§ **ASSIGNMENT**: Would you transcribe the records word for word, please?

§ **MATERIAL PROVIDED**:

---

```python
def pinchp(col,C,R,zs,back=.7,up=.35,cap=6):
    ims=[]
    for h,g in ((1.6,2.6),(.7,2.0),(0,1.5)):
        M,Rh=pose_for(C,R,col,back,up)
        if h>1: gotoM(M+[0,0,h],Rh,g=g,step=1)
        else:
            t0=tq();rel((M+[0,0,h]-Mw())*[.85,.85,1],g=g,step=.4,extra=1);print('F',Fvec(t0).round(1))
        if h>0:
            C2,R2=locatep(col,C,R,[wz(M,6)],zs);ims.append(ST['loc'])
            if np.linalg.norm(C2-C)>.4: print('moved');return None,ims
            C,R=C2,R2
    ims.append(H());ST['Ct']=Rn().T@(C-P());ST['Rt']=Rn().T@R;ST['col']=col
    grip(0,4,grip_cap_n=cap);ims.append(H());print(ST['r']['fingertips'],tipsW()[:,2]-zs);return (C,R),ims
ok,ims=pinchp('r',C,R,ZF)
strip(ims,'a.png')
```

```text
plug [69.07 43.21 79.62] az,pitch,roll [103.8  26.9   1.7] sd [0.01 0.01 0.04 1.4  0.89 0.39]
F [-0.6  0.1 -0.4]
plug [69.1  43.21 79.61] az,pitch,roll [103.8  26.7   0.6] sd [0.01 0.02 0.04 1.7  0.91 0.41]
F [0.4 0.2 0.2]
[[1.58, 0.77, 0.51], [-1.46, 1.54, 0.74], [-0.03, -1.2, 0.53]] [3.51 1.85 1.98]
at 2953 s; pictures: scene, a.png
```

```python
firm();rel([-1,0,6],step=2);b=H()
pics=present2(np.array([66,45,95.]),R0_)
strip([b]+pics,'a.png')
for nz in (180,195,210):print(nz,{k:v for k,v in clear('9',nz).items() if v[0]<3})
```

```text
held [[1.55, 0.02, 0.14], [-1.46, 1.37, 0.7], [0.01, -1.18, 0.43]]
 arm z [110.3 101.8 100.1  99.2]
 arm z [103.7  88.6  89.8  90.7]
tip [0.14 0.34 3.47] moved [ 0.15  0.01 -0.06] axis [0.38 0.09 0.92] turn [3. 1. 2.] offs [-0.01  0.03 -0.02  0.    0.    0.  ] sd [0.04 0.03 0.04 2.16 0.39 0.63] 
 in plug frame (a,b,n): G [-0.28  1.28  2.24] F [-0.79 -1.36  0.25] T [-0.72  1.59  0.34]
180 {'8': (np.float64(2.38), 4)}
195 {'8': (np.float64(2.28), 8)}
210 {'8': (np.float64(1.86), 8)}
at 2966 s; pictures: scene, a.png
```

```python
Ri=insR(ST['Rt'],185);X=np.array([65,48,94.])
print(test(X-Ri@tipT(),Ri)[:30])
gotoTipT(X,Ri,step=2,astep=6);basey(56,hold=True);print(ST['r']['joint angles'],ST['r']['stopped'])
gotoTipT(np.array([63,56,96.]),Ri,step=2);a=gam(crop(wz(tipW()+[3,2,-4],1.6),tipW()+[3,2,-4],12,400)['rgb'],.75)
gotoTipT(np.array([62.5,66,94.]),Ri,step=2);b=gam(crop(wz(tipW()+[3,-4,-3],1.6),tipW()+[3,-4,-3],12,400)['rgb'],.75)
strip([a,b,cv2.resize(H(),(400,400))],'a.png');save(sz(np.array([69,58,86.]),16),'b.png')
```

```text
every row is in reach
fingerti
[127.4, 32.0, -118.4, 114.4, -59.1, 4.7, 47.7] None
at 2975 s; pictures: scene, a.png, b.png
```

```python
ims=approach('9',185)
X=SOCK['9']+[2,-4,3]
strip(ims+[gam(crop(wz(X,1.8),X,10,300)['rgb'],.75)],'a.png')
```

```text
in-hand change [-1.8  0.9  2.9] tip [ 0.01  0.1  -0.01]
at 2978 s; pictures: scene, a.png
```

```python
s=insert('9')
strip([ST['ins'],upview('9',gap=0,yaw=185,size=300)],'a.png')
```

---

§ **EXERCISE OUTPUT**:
```python
def pinchp(col,C,R,zs,back=.7,up=.35,cap=6):
    ims=[]
    for h,g in ((1.6,2.6),(.7,2.0),(0,1.5)):
        M,Rh=pose_for(C,R,col,back,up)
        if h>1: gotoM(M+[0,0,h],Rh,g=g,step=1)
        else:
            t0=tq();rel((M+[0,0,h]-Mw())*[.85,.85,1],g=g,step=.4,extra=1);print('F',Fvec(t0).round(1))
        if h>0:
            C2,R2=locatep(col,C,R,[wz(M,6)],zs);ims.append(ST['loc'])
            if np.linalg.norm(C2-C)>.4: print('moved');return None,ims
            C,R=C2,R2
    ims.append(H());ST['Ct']=Rn().T@(C-P());ST['Rt']=Rn().T@R;ST['col']=col
    grip(0,4,grip_cap_n=cap);ims.append(H());print(ST['r']['fingertips'],tipsW()[:,2]-zs);return (C,R),ims
ok,ims=pinchp('r',C,R,ZF)
strip(ims,'a.png')
```

```text
plug [69.07 43.21 79.62] az,pitch,roll [103.8  26.9   1.7] sd [0.01 0.01 0.04 1.4  0.89 0.39]
F [-0.6  0.1 -0.4]
plug [69.1  43.21 79.61] az,pitch,roll [103.8  26.7   0.6] sd [0.01 0.02 0.04 1.7  0.91 0.41]
F [0.4 0.2 0.2]
[[1.58, 0.77, 0.51], [-1.46, 1.54, 0.74], [-0.03, -1.2, 0.53]] [3.51 1.85 1.98]
at 2953 s; pictures: scene, a.png
```

```python
firm();rel([-1,0,6],step=2);b=H()
pics=present2(np.array([66,45,95.]),R0_)
strip([b]+pics,'a.png')
for nz in (180,195,210):print(nz,{k:v for k,v in clear('9',nz).items() if v[0]<3})
```

```text
held [[1.55, 0.02, 0.14], [-1.46, 1.37, 0.7], [0.01, -1.18, 0.43]]
 arm z [110.3 101.8 100.1  99.2]
 arm z [103.7  88.6  89.8  90.7]
tip [0.14 0.34 3.47] moved [ 0.15  0.01 -0.06] axis [0.38 0.09 0.92] turn [3. 1. 2.] offs [-0.01  0.03 -0.02  0.    0.    0.  ] sd [0.04 0.03 0.04 2.16 0.39 0.63] 
 in plug frame (a,b,n): G [-0.28  1.28  2.24] F [-0.79 -1.36  0.25] T [-0.72  1.59  0.34]
180 {'8': (np.float64(2.38), 4)}
195 {'8': (np.float64(2.28), 8)}
210 {'8': (np.float64(1.86), 8)}
at 2966 s; pictures: scene, a.png
```

```python
Ri=insR(ST['Rt'],185);X=np.array([65,48,94.])
print(test(X-Ri@tipT(),Ri)[:30])
gotoTipT(X,Ri,step=2,astep=6);basey(56,hold=True);print(ST['r']['joint angles'],ST['r']['stopped'])
gotoTipT(np.array([63,56,96.]),Ri,step=2);a=gam(crop(wz(tipW()+[3,2,-4],1.6),tipW()+[3,2,-4],12,400)['rgb'],.75)
gotoTipT(np.array([62.5,66,94.]),Ri,step=2);b=gam(crop(wz(tipW()+[3,-4,-3],1.6),tipW()+[3,-4,-3],12,400)['rgb'],.75)
strip([a,b,cv2.resize(H(),(400,400))],'a.png');save(sz(np.array([69,58,86.]),16),'b.png')
```

```text
every row is in reach
fingerti
[127.4, 32.0, -118.4, 114.4, -59.1, 4.7, 47.7] None
at 2975 s; pictures: scene, a.png, b.png
```

```python
ims=approach('9',185)
X=SOCK['9']+[2,-4,3]
strip(ims+[gam(crop(wz(X,1.8),X,10,300)['rgb'],.75)],'a.png')
```

```text
in-hand change [-1.8  0.9  2.9] tip [ 0.01  0.1  -0.01]
at 2978 s; pictures: scene, a.png
```

```python
s=insert('9')
strip([ST['ins'],upview('9',gap=0,yaw=185,size=300)],'a.png')
```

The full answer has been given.